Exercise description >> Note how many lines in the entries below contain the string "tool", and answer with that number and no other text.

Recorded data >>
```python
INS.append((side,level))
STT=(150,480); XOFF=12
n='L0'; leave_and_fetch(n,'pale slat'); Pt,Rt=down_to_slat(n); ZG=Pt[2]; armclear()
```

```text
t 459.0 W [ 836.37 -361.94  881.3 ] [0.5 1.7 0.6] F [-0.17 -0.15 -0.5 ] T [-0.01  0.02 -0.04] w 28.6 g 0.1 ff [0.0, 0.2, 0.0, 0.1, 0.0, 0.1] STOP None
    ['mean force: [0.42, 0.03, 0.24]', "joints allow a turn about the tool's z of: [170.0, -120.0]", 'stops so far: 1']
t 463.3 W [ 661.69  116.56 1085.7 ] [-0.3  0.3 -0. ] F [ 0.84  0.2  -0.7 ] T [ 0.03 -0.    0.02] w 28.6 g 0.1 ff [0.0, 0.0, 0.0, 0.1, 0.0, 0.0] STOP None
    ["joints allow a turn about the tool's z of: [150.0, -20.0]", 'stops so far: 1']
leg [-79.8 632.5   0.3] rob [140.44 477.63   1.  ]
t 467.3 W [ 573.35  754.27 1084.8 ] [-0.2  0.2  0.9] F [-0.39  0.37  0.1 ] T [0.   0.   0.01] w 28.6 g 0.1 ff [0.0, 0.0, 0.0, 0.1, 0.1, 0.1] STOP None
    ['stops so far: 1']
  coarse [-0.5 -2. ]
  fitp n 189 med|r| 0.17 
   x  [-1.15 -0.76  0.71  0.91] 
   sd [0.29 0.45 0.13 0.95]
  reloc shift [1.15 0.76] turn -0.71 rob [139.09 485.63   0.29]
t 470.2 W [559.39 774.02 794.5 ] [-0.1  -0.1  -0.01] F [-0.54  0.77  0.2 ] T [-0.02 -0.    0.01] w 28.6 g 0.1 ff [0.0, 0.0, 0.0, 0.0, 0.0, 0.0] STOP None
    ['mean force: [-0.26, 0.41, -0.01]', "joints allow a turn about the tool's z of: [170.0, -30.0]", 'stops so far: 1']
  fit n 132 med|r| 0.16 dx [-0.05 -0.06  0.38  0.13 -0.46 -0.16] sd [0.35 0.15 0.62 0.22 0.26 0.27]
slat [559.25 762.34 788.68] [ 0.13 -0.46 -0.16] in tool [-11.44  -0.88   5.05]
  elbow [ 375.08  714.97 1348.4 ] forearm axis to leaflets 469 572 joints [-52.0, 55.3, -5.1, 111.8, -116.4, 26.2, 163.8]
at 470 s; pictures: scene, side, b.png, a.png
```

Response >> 4